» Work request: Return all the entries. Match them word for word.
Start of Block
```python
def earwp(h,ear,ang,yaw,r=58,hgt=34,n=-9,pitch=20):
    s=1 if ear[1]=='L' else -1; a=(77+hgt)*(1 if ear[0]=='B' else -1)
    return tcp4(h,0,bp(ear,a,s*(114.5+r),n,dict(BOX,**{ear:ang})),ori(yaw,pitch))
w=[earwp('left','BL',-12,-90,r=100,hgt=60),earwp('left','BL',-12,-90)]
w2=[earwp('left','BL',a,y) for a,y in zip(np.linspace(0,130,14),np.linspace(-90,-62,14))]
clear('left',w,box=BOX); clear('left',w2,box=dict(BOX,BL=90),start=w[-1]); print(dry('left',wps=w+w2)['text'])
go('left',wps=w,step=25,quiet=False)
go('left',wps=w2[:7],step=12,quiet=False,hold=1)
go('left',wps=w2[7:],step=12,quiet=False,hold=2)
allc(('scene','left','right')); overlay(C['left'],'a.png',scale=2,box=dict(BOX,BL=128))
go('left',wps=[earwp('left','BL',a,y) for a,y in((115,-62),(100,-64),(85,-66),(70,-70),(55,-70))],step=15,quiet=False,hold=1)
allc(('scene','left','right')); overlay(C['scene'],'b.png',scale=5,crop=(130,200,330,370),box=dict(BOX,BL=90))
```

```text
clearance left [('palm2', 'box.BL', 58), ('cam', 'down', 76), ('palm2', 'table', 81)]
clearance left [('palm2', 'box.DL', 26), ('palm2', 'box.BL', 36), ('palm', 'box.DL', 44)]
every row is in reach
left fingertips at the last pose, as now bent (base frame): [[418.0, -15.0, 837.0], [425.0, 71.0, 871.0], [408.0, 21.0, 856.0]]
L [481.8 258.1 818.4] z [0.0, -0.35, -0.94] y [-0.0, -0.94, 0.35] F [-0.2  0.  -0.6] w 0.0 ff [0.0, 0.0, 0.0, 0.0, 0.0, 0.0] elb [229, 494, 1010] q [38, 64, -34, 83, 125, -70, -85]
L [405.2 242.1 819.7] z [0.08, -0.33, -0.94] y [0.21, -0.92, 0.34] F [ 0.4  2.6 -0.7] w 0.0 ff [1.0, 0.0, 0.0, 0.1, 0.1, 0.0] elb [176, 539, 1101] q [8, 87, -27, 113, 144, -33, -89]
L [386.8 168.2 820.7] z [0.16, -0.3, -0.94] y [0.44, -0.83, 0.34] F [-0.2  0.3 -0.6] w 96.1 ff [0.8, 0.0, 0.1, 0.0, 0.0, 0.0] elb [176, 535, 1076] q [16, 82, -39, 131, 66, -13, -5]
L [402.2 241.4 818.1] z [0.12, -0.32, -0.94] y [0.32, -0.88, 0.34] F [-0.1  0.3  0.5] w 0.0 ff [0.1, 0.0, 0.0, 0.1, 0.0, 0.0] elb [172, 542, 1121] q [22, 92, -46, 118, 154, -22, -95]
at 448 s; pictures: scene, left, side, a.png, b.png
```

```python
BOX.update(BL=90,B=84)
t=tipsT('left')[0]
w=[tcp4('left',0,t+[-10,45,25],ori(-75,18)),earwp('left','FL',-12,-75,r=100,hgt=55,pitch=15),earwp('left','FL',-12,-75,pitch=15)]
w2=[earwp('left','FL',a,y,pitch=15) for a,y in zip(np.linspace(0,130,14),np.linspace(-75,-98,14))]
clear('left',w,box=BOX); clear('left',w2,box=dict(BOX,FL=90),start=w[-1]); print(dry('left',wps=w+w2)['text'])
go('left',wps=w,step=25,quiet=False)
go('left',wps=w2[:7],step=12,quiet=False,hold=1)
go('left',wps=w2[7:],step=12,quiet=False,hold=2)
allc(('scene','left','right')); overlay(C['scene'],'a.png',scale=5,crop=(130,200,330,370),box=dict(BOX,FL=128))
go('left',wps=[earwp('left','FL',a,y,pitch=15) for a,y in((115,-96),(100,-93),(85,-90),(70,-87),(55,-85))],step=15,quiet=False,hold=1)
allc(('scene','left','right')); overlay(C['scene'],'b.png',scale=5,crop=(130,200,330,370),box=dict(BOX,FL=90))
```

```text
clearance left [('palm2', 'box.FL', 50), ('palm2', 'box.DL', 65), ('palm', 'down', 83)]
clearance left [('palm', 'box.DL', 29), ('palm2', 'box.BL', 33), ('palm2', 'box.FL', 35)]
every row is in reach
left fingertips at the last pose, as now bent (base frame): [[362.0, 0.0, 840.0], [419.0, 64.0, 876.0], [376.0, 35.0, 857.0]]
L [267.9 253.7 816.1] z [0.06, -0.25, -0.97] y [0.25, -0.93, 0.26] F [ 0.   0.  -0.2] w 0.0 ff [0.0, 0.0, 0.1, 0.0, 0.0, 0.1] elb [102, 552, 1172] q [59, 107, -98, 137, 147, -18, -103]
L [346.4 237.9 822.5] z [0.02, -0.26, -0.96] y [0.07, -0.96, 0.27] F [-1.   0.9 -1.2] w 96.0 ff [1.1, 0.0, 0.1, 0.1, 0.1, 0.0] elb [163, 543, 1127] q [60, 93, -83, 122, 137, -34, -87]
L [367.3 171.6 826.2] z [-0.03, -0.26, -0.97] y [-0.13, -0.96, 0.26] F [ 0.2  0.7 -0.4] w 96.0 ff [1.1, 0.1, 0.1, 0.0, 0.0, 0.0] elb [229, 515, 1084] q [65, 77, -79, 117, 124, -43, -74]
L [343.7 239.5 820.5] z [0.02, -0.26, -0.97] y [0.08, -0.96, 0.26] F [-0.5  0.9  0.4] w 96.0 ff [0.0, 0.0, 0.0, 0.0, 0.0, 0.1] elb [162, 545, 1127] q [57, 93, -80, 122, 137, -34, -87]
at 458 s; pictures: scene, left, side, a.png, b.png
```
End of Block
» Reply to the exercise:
```python
def earwp(h,ear,ang,yaw,r=58,hgt=34,n=-9,pitch=20):
    s=1 if ear[1]=='L' else -1; a=(77+hgt)*(1 if ear[0]=='B' else -1)
    return tcp4(h,0,bp(ear,a,s*(114.5+r),n,dict(BOX,**{ear:ang})),ori(yaw,pitch))
w=[earwp('left','BL',-12,-90,r=100,hgt=60),earwp('left','BL',-12,-90)]
w2=[earwp('left','BL',a,y) for a,y in zip(np.linspace(0,130,14),np.linspace(-90,-62,14))]
clear('left',w,box=BOX); clear('left',w2,box=dict(BOX,BL=90),start=w[-1]); print(dry('left',wps=w+w2)['text'])
go('left',wps=w,step=25,quiet=False)
go('left',wps=w2[:7],step=12,quiet=False,hold=1)
go('left',wps=w2[7:],step=12,quiet=False,hold=2)
allc(('scene','left','right')); overlay(C['left'],'a.png',scale=2,box=dict(BOX,BL=128))
go('left',wps=[earwp('left','BL',a,y) for a,y in((115,-62),(100,-64),(85,-66),(70,-70),(55,-70))],step=15,quiet=False,hold=1)
allc(('scene','left','right')); overlay(C['scene'],'b.png',scale=5,crop=(130,200,330,370),box=dict(BOX,BL=90))
```

```text
clearance left [('palm2', 'box.BL', 58), ('cam', 'down', 76), ('palm2', 'table', 81)]
clearance left [('palm2', 'box.DL', 26), ('palm2', 'box.BL', 36), ('palm', 'box.DL', 44)]
every row is in reach
left fingertips at the last pose, as now bent (base frame): [[418.0, -15.0, 837.0], [425.0, 71.0, 871.0], [408.0, 21.0, 856.0]]
L [481.8 258.1 818.4] z [0.0, -0.35, -0.94] y [-0.0, -0.94, 0.35] F [-0.2  0.  -0.6] w 0.0 ff [0.0, 0.0, 0.0, 0.0, 0.0, 0.0] elb [229, 494, 1010] q [38, 64, -34, 83, 125, -70, -85]
L [405.2 242.1 819.7] z [0.08, -0.33, -0.94] y [0.21, -0.92, 0.34] F [ 0.4  2.6 -0.7] w 0.0 ff [1.0, 0.0, 0.0, 0.1, 0.1, 0.0] elb [176, 539, 1101] q [8, 87, -27, 113, 144, -33, -89]
L [386.8 168.2 820.7] z [0.16, -0.3, -0.94] y [0.44, -0.83, 0.34] F [-0.2  0.3 -0.6] w 96.1 ff [0.8, 0.0, 0.1, 0.0, 0.0, 0.0] elb [176, 535, 1076] q [16, 82, -39, 131, 66, -13, -5]
L [402.2 241.4 818.1] z [0.12, -0.32, -0.94] y [0.32, -0.88, 0.34] F [-0.1  0.3  0.5] w 0.0 ff [0.1, 0.0, 0.0, 0.1, 0.0, 0.0] elb [172, 542, 1121] q [22, 92, -46, 118, 154, -22, -95]
at 448 s; pictures: scene, left, side, a.png, b.png
```

```python
BOX.update(BL=90,B=84)
t=tipsT('left')[0]
w=[tcp4('left',0,t+[-10,45,25],ori(-75,18)),earwp('left','FL',-12,-75,r=100,hgt=55,pitch=15),earwp('left','FL',-12,-75,pitch=15)]
w2=[earwp('left','FL',a,y,pitch=15) for a,y in zip(np.linspace(0,130,14),np.linspace(-75,-98,14))]
clear('left',w,box=BOX); clear('left',w2,box=dict(BOX,FL=90),start=w[-1]); print(dry('left',wps=w+w2)['text'])
go('left',wps=w,step=25,quiet=False)
go('left',wps=w2[:7],step=12,quiet=False,hold=1)
go('left',wps=w2[7:],step=12,quiet=False,hold=2)
allc(('scene','left','right')); overlay(C['scene'],'a.png',scale=5,crop=(130,200,330,370),box=dict(BOX,FL=128))
go('left',wps=[earwp('left','FL',a,y,pitch=15) for a,y in((115,-96),(100,-93),(85,-90),(70,-87),(55,-85))],step=15,quiet=False,hold=1)
allc(('scene','left','right')); overlay(C['scene'],'b.png',scale=5,crop=(130,200,330,370),box=dict(BOX,FL=90))
```

```text
clearance left [('palm2', 'box.FL', 50), ('palm2', 'box.DL', 65), ('palm', 'down', 83)]
clearance left [('palm', 'box.DL', 29), ('palm2', 'box.BL', 33), ('palm2', 'box.FL', 35)]
every row is in reach
left fingertips at the last pose, as now bent (base frame): [[362.0, 0.0, 840.0], [419.0, 64.0, 876.0], [376.0, 35.0, 857.0]]
L [267.9 253.7 816.1] z [0.06, -0.25, -0.97] y [0.25, -0.93, 0.26] F [ 0.   0.  -0.2] w 0.0 ff [0.0, 0.0, 0.1, 0.0, 0.0, 0.1] elb [102, 552, 1172] q [59, 107, -98, 137, 147, -18, -103]
L [346.4 237.9 822.5] z [0.02, -0.26, -0.96] y [0.07, -0.96, 0.27] F [-1.   0.9 -1.2] w 96.0 ff [1.1, 0.0, 0.1, 0.1, 0.1, 0.0] elb [163, 543, 1127] q [60, 93, -83, 122, 137, -34, -87]
L [367.3 171.6 826.2] z [-0.03, -0.26, -0.97] y [-0.13, -0.96, 0.26] F [ 0.2  0.7 -0.4] w 96.0 ff [1.1, 0.1, 0.1, 0.0, 0.0, 0.0] elb [229, 515, 1084] q [65, 77, -79, 117, 124, -43, -74]
L [343.7 239.5 820.5] z [0.02, -0.26, -0.97] y [0.08, -0.96, 0.26] F [-0.5  0.9  0.4] w 96.0 ff [0.0, 0.0, 0.0, 0.0, 0.0, 0.1] elb [162, 545, 1127] q [57, 93, -80, 122, 137, -34, -87]
at 458 s; pictures: scene, left, side, a.png, b.png
```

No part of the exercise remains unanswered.